Il y a un point sur lequel le président de la corporation est particulièrement inquiet. « La sécurité des mécaniciens. On ne travaille plus sur des batteries de 12,5 volts. Avec des VE, il y a de vrais risques d’électrocution. Il faut de l’outillage spécialisé. S’équiper nécessitera d’investir plusieurs milliers de dollars. Le mécanicien devra devenir aussi électricien. »
Fermetures
M. Landry s’inquiète à propos de l’avenir de plusieurs garages indépendants. Pour Yann, du Garage Automotion à Chambly, il n’y a pas de doute. « Il y a beaucoup de garages des années 60, 70 qui vont fermer.
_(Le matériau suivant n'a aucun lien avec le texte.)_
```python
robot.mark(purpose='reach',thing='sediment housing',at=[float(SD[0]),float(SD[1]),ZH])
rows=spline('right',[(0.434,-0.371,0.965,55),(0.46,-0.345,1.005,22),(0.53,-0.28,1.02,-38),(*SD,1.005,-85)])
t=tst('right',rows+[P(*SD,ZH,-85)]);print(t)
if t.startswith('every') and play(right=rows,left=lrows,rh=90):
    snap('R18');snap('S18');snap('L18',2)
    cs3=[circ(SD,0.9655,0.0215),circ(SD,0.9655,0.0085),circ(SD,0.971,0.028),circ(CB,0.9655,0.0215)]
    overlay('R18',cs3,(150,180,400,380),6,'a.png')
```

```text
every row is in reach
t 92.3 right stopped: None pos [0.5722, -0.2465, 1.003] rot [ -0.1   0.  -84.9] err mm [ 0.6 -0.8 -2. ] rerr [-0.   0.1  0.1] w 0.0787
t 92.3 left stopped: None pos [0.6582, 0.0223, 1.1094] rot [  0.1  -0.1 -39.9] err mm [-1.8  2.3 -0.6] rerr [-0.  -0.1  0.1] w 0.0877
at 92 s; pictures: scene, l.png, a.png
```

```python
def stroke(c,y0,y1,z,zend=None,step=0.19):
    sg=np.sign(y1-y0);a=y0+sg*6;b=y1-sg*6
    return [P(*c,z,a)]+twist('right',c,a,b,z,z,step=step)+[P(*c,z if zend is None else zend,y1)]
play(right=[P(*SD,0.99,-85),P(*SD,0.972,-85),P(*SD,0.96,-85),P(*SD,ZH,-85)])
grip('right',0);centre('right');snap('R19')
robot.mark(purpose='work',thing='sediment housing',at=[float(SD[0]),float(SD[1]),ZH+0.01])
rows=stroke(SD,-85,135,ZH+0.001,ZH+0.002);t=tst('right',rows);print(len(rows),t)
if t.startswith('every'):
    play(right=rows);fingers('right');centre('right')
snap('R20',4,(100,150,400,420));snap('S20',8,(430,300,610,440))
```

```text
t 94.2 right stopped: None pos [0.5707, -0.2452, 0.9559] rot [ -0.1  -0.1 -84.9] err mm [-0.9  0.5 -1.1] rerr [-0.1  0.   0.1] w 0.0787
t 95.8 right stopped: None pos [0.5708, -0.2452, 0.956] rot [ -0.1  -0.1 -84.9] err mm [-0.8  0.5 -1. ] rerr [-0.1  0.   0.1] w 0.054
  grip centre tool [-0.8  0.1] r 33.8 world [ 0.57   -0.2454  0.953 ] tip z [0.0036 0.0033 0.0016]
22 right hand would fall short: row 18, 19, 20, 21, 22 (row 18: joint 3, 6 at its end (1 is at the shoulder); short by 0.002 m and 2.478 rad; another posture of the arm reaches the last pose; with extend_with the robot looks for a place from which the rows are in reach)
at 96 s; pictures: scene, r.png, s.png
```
Il n’y a pas de relève, pas de mécanos. » Le fait de devoir investir pour s’adapter à l’arrivée des VE serait la goutte susceptible de faire déborder le vase.
M. Landry confirme que cela risque de devenir une tendance. » Aujourd’hui déjà, dix garages ferment pour un qui ouvre. Il n’y a pas de relève. Plutôt que de s’adapter, plusieurs qui sont proches de la retraite ne feront pas l’effort de continuer. Personnellement, je suis incapable de vous nommer un garage qui vient d’ouvrir. »
Lors de nos visites des garagistes, l’un d’entre eux, un propriétaire à l’aube de la retraite, a été clair. « Nous ne sommes pas des électriciens. Nous n’acceptons pas les voitures électriques. »
M. Landry estime qu’il faudra du temps pour que tout se stabilise. « Il va falloir avoir de la main-d’œuvre qualifiée, ce qui manque déjà aujourd’hui, et que la technologie arrive à maturité afin d’uniformiser les formations. » Une chose est certaine, les mécaniciens qualifiés ne sont pas près de manquer de travail.